= Elizabeth Leech =

English pharmacist (d. 1886)

Elizabeth Leech (d. 1886) was an English pharmacist known for her struggle to be admitted to the Pharmaceutical Society of Great Britain.

== Life ==
Her father, Thomas Leech, ran a chemist's shop in Rochdale, Lancashire. She worked there with him for seven years, and then with her brother for six years, and finally on her own for nine years. With the economic downturn of the Lancashire cotton famine in the early 1860s, she had to close her shop, and became compounder and dispenser of prescriptions at the Munster House Lunatic Asylum in Fulham. Over the next two decades, she worked as a chemist and druggist in Worthing and London.

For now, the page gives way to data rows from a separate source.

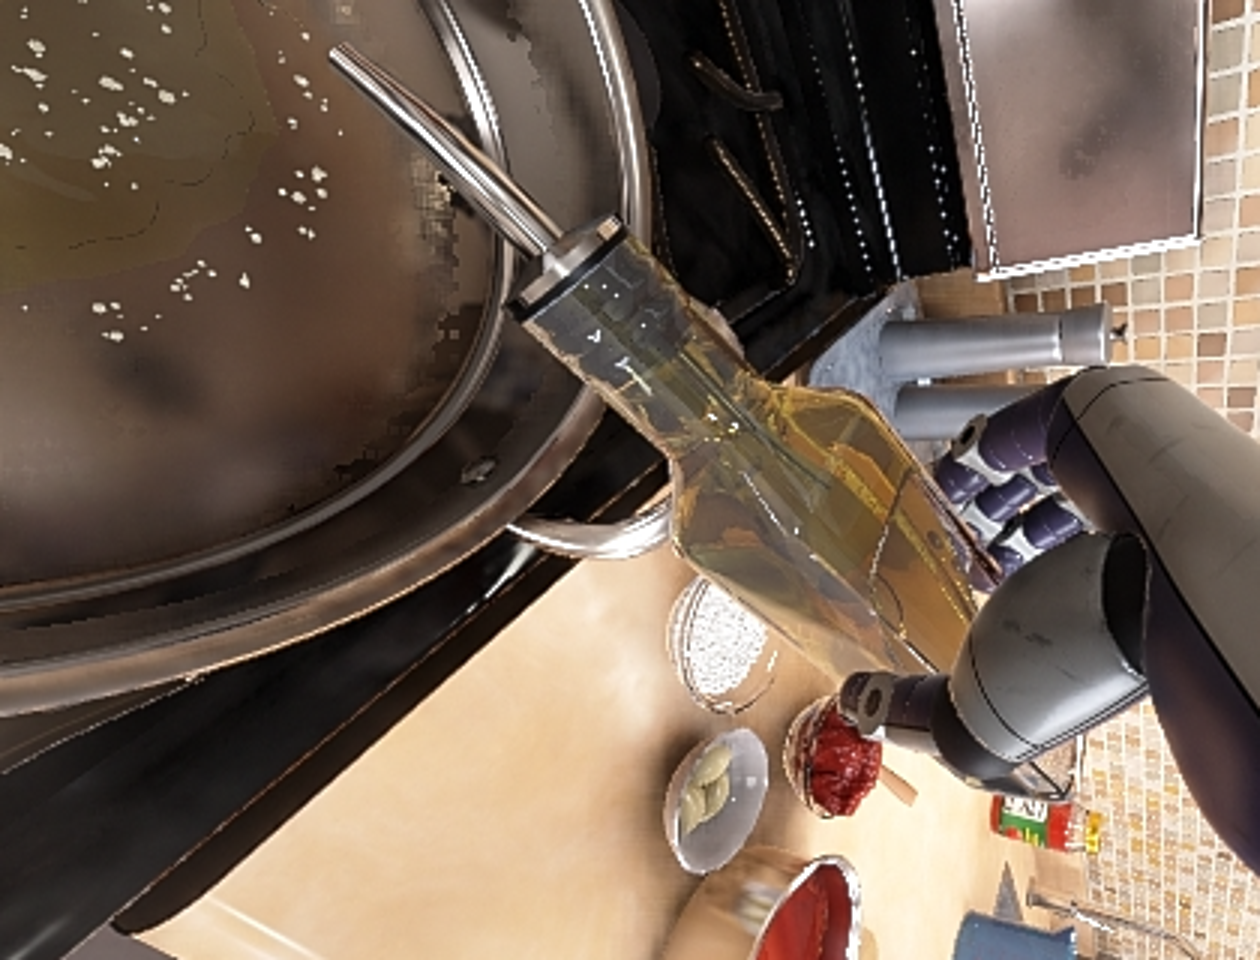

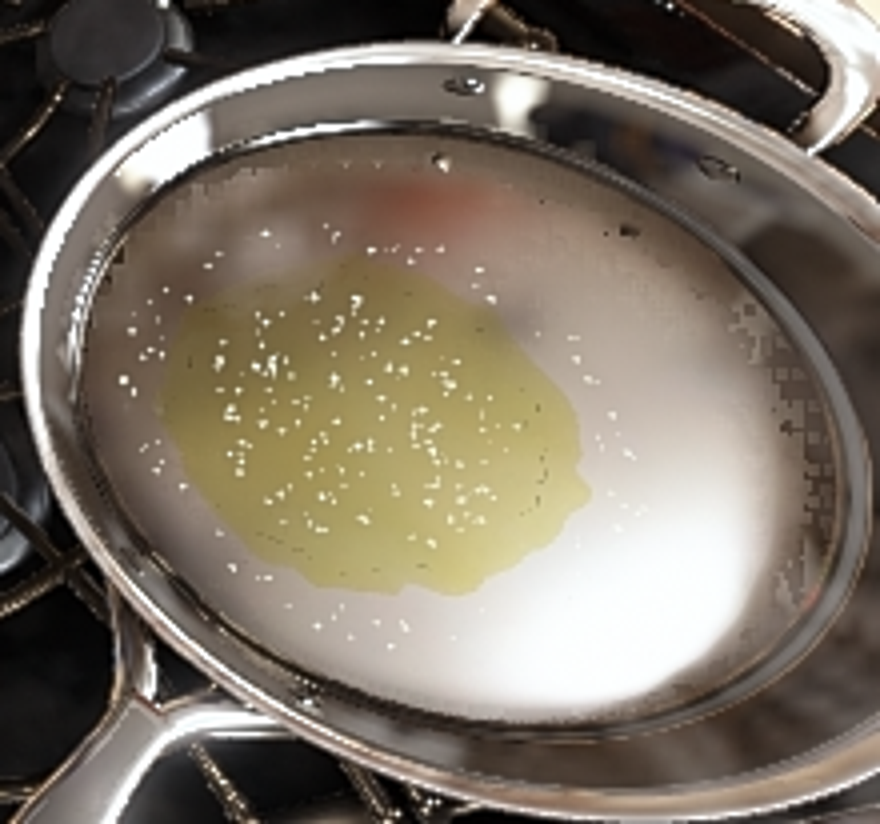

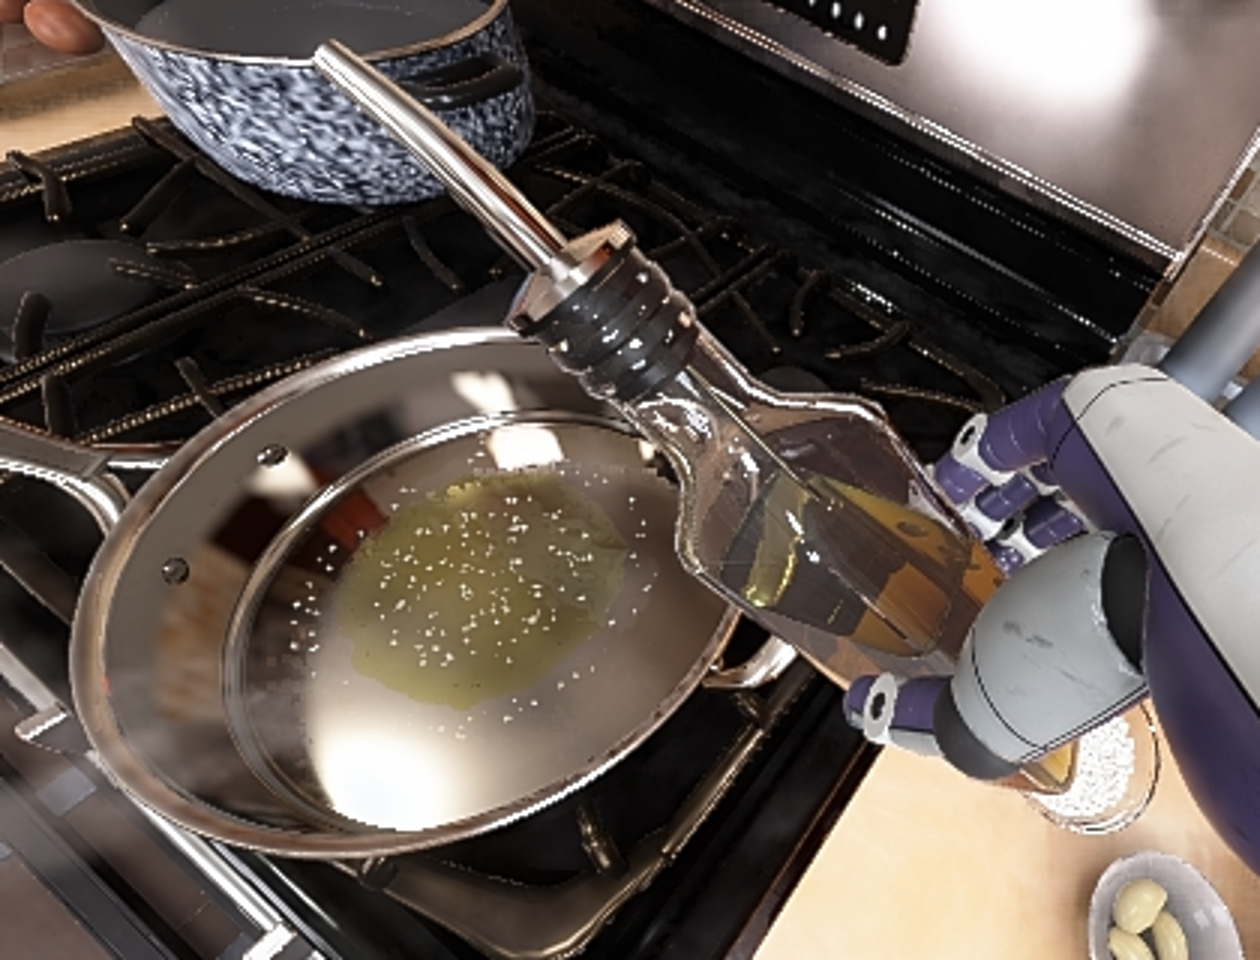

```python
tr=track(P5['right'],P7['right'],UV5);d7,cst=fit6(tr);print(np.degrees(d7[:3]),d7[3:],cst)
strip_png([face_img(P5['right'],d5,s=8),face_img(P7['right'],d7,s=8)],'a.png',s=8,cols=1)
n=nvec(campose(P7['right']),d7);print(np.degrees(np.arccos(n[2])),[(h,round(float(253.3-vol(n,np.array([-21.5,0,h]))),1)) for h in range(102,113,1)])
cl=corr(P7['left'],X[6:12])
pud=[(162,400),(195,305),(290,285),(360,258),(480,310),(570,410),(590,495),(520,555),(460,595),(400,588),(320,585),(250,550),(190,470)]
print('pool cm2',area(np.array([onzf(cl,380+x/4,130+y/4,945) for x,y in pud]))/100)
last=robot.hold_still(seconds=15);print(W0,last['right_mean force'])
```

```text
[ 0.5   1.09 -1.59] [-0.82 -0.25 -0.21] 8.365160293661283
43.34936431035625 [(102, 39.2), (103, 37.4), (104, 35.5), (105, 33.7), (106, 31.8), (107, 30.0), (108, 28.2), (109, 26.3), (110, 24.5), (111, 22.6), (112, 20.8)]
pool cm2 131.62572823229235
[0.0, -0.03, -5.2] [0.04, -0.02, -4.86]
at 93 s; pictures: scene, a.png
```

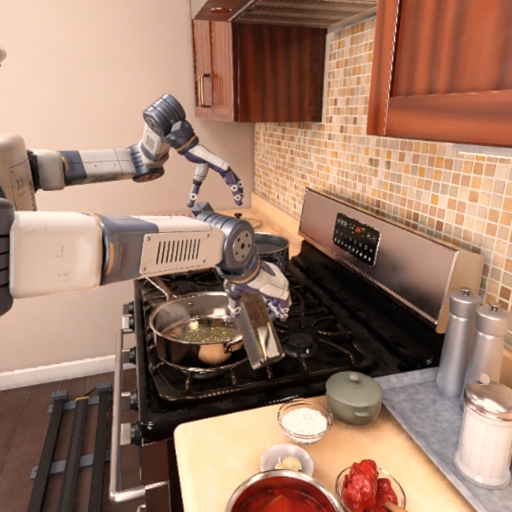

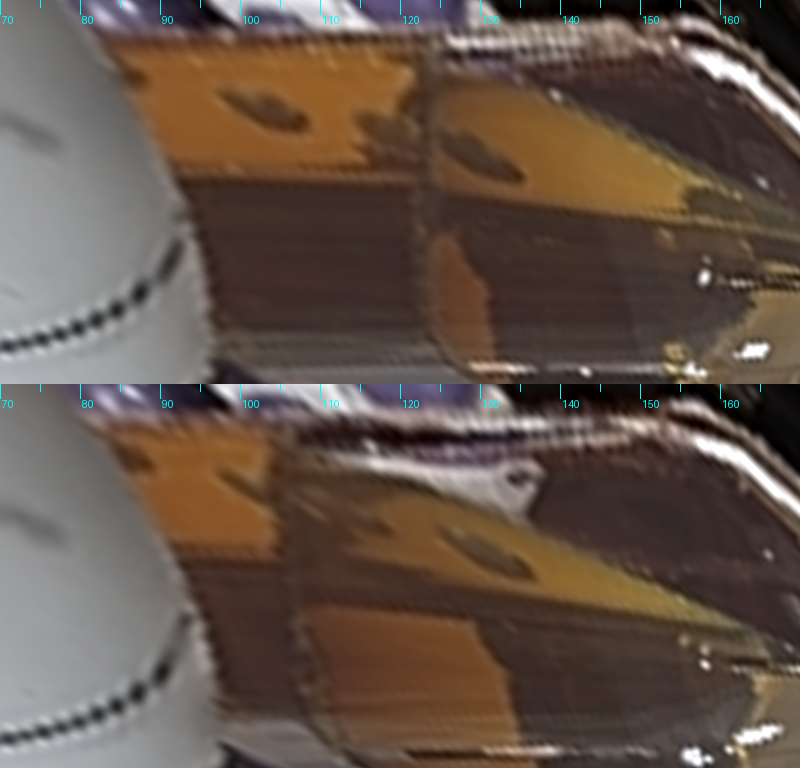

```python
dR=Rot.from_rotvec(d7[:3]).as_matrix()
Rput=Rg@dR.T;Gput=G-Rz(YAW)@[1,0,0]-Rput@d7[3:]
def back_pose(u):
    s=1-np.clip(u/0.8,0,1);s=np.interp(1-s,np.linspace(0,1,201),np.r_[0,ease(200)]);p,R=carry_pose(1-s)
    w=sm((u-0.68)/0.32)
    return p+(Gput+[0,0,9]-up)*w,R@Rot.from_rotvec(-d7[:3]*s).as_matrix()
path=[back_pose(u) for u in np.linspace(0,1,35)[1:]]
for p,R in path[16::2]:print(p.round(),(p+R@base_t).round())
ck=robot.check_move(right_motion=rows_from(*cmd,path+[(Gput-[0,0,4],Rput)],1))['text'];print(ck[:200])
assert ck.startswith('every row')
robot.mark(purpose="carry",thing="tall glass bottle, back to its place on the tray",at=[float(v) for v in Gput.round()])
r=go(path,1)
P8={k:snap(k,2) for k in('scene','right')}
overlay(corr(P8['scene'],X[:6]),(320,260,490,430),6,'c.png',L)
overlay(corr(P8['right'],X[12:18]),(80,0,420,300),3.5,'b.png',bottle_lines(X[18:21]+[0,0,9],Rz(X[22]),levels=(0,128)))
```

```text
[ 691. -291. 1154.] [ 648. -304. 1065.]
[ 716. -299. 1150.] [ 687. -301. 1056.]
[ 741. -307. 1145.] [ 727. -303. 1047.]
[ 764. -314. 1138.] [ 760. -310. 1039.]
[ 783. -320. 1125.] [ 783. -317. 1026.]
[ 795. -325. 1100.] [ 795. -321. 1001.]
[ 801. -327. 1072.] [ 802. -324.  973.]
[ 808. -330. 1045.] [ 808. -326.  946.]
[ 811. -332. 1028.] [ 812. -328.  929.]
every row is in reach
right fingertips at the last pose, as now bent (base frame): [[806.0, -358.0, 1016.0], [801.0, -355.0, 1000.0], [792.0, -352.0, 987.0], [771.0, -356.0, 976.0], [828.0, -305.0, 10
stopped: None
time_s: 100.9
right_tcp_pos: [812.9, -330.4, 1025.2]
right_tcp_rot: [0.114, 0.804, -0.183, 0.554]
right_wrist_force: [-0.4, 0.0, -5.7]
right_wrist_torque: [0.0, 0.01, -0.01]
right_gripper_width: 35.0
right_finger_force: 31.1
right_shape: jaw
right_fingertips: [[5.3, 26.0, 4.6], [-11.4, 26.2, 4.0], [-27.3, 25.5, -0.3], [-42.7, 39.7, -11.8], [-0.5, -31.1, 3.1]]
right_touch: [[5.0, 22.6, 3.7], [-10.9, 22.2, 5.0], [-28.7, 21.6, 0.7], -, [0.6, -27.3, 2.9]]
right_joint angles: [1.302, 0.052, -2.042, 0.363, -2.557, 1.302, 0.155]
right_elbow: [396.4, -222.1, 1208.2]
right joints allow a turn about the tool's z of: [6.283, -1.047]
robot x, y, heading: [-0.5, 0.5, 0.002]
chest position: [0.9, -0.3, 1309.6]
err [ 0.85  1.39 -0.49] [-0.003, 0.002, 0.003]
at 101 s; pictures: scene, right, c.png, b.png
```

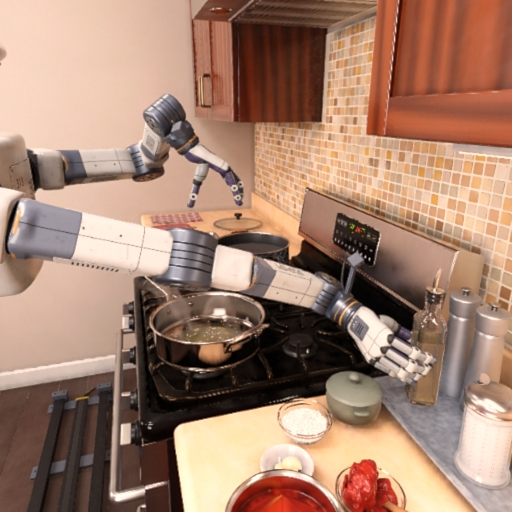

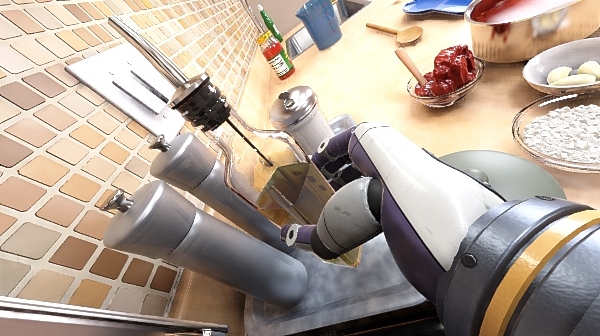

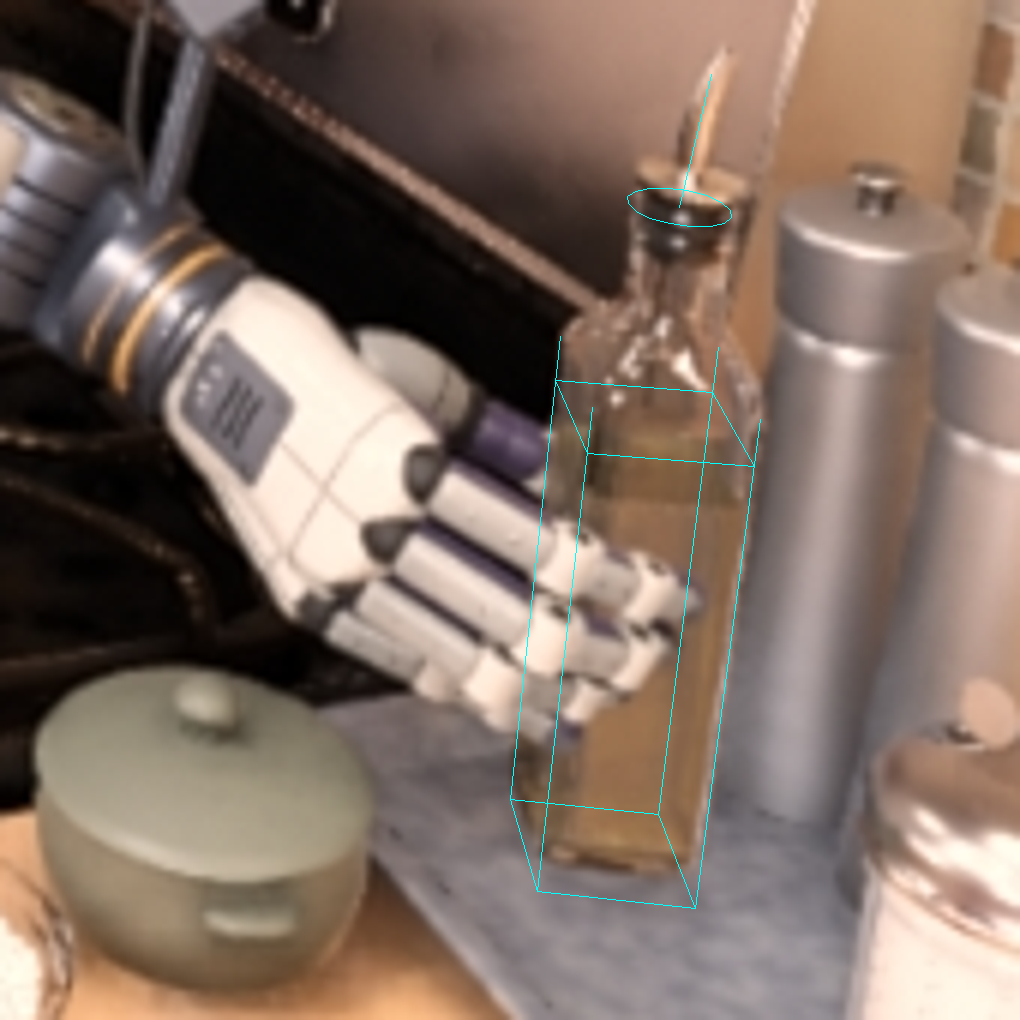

In 1869, Leech became the first woman to apply for membership of the Pharmaceutical Society, partly in support of her efforts to reopen a shop. She had passed the modified exam introduced by the Pharmacy Act (1868). Her application was supported by Robert Hampson, but was rejected. Two of her further applications were rejected in 1870 and 1872. She objected that she had not been given 'a just reason' for her rejection and that the Society had acted contrary to the Pharmacy Act, which did not specify sex disqualification.

The first women (Rose Coombes Minshull and Isabella Skinner Clarke) were admitted to the Pharmaceutical Society in 1879, and Leech was finally elected a member in 1880.

She died in September 1886 in Wandsworth.